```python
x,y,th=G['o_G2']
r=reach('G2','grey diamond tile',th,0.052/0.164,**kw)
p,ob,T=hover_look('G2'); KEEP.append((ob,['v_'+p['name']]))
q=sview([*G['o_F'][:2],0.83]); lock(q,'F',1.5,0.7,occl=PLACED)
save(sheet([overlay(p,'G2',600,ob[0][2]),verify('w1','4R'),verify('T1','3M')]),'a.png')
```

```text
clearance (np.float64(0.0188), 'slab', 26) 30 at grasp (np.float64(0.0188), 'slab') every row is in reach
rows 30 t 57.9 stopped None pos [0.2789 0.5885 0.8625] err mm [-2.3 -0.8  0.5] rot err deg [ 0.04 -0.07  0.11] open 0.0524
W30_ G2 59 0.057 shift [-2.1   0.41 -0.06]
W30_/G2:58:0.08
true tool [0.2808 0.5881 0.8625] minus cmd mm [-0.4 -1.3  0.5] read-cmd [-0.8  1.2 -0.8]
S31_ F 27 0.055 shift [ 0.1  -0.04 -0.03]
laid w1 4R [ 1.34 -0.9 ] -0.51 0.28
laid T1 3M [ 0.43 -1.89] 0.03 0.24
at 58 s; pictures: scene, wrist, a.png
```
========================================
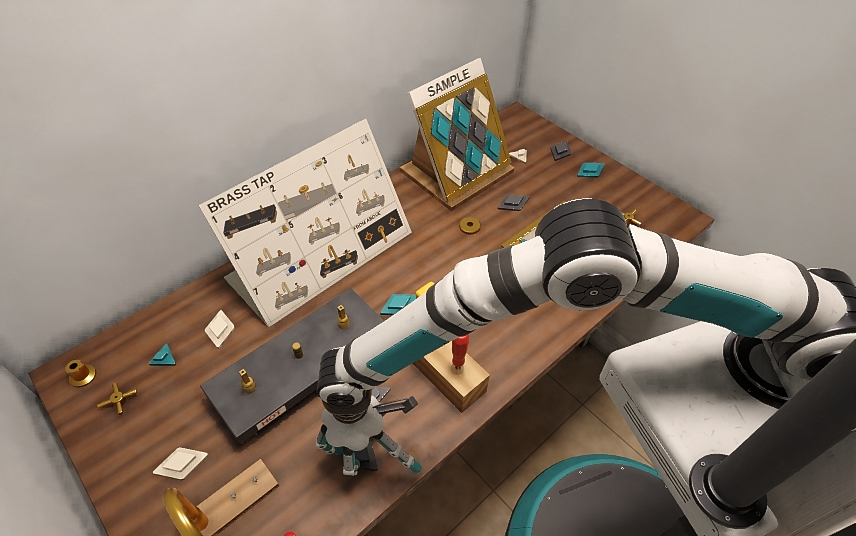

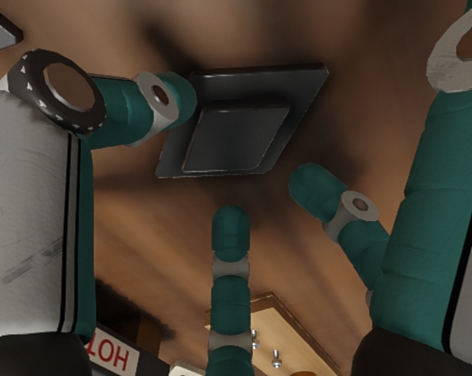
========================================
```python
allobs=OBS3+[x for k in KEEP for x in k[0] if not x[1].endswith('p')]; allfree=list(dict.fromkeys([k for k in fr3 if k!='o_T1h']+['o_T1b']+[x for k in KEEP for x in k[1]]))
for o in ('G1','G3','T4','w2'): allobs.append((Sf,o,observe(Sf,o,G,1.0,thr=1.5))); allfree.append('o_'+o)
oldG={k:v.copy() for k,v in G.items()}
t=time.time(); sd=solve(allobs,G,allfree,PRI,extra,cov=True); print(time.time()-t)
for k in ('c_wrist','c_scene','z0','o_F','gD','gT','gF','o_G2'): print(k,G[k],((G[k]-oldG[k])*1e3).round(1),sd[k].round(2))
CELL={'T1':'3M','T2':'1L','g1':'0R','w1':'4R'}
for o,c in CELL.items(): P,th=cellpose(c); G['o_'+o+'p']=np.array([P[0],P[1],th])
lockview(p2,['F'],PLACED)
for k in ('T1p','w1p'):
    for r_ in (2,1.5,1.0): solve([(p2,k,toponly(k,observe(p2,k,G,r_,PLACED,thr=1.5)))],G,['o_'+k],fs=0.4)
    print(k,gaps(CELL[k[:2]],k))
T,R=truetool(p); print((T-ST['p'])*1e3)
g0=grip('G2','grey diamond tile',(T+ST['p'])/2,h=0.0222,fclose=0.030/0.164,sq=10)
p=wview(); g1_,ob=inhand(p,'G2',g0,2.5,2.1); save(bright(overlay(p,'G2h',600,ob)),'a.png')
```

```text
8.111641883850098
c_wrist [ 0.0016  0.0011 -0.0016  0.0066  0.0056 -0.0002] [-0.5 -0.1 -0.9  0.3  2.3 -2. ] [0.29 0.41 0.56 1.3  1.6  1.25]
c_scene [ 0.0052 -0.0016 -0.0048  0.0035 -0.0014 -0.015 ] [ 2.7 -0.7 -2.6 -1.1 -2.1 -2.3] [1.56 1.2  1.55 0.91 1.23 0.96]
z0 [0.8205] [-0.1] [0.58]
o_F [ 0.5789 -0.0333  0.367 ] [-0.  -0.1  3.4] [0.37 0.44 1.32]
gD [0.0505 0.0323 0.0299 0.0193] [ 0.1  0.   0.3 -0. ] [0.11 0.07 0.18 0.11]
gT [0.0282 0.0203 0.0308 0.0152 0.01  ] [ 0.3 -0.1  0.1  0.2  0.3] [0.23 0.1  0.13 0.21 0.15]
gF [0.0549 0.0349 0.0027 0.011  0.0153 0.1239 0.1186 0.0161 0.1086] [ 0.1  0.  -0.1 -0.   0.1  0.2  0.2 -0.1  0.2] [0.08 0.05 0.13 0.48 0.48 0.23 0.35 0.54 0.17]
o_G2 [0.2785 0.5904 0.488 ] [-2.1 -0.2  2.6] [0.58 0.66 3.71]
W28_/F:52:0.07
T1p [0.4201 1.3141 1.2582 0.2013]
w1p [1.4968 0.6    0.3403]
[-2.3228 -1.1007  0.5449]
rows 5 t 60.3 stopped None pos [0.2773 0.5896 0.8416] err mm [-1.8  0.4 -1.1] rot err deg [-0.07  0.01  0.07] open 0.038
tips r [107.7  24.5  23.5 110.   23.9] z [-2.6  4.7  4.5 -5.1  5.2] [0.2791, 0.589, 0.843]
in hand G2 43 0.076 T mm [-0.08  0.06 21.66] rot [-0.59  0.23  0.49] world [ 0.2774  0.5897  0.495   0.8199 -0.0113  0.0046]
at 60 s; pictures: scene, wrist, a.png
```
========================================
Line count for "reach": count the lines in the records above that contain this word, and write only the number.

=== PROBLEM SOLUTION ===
2